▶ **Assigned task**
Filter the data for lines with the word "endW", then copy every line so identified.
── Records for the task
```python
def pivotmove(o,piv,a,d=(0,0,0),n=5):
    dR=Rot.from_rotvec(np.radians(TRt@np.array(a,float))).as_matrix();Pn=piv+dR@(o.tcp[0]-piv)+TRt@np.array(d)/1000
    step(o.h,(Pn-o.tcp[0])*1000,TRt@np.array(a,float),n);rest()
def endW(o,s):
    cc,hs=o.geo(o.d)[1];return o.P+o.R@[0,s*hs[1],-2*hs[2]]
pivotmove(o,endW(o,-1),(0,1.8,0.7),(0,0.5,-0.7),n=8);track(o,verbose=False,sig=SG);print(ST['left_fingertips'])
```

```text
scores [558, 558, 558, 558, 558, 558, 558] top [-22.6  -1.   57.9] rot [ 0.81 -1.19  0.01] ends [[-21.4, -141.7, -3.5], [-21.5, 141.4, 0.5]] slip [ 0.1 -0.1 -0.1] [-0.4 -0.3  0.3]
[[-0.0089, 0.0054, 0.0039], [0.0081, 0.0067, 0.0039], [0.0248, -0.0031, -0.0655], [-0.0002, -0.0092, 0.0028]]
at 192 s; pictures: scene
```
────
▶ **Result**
def endW(o,s):
pivotmove(o,endW(o,-1),(0,1.8,0.7),(0,0.5,-0.7),n=8);track(o,verbose=False,sig=SG);print(ST['left_fingertips'])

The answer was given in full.